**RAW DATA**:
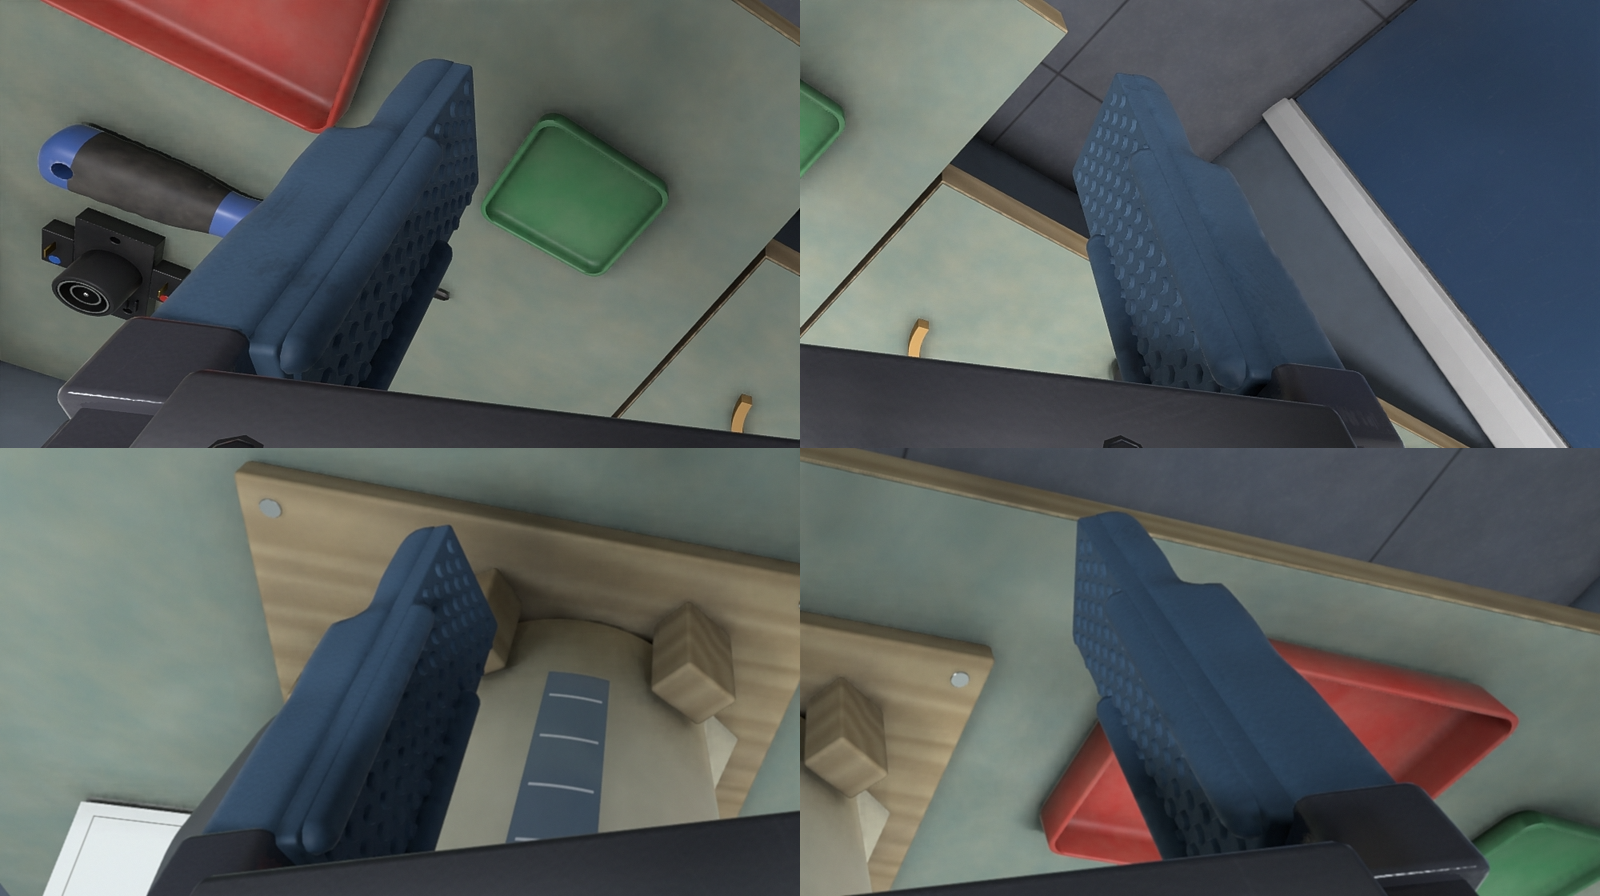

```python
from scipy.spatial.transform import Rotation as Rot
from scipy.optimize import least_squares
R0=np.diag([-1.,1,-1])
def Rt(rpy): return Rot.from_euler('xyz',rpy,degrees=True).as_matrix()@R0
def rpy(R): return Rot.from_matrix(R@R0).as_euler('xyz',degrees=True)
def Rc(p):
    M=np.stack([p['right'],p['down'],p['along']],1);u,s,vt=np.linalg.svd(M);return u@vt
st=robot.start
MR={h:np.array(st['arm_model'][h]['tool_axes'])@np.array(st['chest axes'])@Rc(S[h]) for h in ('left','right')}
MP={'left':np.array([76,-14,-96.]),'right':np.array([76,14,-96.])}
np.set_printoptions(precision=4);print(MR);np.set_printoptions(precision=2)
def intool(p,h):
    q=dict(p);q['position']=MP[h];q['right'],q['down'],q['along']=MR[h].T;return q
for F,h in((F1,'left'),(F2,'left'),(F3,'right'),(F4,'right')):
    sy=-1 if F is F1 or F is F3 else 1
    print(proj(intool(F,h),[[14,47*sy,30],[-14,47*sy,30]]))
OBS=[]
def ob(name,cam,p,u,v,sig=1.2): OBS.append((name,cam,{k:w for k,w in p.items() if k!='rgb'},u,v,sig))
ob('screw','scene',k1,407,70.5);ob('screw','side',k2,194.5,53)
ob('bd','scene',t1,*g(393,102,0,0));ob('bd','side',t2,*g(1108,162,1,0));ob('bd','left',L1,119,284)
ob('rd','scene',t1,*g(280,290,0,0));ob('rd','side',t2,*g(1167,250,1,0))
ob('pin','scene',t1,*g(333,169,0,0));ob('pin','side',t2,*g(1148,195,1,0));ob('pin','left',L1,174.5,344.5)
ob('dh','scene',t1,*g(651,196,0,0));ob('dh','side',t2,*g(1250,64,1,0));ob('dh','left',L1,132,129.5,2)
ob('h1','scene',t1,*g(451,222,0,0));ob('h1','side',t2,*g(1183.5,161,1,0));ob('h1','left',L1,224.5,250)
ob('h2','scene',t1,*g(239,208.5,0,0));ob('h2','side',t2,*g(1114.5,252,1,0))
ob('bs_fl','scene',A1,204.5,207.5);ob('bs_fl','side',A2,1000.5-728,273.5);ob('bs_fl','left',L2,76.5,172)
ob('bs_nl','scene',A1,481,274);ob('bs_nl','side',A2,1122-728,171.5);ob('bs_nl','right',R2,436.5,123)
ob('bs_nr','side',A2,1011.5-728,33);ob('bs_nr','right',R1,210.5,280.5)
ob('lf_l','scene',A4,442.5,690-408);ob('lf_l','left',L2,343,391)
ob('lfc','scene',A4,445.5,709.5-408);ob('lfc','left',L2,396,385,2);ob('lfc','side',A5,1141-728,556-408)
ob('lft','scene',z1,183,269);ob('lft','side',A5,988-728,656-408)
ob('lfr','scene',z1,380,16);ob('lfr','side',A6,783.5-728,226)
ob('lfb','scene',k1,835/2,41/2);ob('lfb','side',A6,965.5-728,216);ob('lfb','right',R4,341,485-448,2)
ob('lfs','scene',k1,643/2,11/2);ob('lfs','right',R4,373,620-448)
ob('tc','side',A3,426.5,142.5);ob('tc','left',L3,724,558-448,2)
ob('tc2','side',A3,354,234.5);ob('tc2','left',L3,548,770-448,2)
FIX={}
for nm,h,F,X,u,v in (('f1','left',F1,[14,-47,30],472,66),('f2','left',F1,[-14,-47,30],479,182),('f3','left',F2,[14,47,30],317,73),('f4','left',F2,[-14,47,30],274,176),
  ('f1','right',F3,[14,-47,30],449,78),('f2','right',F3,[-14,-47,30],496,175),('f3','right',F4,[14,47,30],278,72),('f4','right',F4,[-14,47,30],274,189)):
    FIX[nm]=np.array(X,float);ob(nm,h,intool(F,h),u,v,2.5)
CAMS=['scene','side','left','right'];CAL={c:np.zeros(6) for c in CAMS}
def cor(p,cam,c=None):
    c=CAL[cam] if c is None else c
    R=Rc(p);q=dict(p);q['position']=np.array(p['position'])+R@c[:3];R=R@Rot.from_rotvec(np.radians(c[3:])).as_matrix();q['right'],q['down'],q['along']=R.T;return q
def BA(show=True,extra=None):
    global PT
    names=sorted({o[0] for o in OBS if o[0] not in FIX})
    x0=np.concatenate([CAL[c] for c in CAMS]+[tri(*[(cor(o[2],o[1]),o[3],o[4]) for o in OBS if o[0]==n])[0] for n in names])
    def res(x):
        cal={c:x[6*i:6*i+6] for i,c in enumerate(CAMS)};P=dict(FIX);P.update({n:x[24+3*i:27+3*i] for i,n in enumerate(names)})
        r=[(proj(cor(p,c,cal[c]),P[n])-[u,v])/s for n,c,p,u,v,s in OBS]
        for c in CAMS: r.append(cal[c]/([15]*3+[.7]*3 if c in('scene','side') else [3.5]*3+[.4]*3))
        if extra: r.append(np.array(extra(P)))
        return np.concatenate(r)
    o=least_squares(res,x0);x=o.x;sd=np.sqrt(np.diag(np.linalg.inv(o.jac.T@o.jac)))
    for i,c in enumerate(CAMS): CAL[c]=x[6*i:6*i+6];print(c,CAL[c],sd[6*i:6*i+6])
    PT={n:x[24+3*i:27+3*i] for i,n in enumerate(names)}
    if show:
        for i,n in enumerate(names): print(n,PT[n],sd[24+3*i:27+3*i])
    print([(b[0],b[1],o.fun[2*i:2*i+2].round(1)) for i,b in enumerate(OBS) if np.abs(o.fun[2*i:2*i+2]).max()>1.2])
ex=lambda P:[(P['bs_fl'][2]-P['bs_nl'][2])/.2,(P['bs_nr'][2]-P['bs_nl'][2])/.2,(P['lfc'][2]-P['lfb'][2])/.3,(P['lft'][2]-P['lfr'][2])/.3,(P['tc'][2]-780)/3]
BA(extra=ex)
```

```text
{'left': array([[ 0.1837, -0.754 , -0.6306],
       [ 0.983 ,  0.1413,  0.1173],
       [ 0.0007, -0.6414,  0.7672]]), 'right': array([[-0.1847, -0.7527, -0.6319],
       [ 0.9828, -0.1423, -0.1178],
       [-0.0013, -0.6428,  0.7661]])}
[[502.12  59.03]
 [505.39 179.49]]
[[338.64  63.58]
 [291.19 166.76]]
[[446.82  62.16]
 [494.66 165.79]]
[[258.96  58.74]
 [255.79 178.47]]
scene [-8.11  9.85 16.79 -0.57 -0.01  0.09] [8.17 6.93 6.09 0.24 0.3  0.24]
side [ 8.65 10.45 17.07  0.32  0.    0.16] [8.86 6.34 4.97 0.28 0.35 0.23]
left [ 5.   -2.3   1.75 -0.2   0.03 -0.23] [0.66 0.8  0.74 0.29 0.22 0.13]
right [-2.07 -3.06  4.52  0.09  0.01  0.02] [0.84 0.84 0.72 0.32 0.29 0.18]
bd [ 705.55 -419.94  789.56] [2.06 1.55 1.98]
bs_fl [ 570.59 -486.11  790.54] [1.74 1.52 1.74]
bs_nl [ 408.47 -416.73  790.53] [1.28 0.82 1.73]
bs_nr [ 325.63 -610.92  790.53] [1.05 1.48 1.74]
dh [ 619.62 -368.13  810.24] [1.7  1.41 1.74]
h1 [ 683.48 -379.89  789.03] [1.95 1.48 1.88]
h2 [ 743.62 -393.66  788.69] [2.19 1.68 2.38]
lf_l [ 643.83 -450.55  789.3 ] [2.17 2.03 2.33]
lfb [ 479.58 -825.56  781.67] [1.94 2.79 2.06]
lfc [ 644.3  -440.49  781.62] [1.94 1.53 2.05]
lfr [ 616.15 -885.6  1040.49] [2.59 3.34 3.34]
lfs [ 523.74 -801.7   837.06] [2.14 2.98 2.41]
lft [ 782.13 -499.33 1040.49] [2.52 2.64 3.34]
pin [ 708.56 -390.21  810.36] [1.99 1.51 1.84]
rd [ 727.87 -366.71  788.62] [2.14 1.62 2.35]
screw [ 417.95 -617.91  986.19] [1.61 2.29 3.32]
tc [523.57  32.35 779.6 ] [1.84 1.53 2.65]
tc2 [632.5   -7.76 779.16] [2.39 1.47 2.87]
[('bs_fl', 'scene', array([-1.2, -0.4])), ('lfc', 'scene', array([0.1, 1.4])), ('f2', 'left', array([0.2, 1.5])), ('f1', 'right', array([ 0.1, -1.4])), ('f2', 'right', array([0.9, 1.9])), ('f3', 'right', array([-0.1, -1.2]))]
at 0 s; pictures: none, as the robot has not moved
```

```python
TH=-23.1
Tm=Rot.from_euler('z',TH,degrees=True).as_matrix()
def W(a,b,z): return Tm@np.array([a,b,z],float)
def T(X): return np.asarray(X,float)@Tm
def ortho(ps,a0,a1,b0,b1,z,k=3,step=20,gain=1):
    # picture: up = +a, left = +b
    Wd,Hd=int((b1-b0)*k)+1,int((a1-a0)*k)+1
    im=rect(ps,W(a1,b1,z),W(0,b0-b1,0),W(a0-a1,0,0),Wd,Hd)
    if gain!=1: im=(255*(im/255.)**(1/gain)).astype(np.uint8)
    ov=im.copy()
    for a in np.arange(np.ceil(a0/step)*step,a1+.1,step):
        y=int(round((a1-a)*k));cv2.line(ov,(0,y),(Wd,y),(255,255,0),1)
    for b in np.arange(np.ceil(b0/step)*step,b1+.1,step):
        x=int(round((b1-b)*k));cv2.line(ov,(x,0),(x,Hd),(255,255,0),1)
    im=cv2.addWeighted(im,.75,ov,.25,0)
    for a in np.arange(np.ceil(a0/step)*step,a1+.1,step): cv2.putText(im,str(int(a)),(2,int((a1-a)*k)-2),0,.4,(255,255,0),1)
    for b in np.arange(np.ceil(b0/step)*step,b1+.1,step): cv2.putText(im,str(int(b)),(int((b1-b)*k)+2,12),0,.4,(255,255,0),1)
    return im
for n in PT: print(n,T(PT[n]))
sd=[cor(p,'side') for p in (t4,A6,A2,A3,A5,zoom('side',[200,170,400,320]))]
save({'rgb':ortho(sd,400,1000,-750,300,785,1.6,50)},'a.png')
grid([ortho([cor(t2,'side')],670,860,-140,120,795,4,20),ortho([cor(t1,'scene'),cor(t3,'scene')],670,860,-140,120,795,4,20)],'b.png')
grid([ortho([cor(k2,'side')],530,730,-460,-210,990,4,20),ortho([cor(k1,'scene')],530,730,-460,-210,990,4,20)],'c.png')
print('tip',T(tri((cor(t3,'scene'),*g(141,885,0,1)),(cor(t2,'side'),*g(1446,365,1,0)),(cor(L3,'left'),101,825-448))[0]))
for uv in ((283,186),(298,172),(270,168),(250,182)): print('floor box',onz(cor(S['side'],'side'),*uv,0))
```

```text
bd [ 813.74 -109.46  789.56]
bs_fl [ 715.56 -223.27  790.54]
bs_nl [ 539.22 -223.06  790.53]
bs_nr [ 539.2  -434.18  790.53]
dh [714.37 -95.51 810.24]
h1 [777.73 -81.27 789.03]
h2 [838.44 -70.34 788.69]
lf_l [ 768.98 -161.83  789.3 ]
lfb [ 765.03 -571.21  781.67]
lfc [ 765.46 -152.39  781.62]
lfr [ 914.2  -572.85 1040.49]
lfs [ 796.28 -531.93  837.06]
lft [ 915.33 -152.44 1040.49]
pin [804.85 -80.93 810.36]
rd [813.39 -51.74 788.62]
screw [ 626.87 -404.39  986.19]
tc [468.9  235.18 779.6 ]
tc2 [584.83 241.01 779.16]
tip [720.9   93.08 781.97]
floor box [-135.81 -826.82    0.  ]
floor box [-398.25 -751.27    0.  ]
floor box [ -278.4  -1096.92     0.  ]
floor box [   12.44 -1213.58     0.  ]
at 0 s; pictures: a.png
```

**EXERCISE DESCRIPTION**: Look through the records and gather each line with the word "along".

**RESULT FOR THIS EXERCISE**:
    M=np.stack([p['right'],p['down'],p['along']],1);u,s,vt=np.linalg.svd(M);return u@vt
    q=dict(p);q['position']=MP[h];q['right'],q['down'],q['along']=MR[h].T;return q
    R=Rc(p);q=dict(p);q['position']=np.array(p['position'])+R@c[:3];R=R@Rot.from_rotvec(np.radians(c[3:])).as_matrix();q['right'],q['down'],q['along']=R.T;return q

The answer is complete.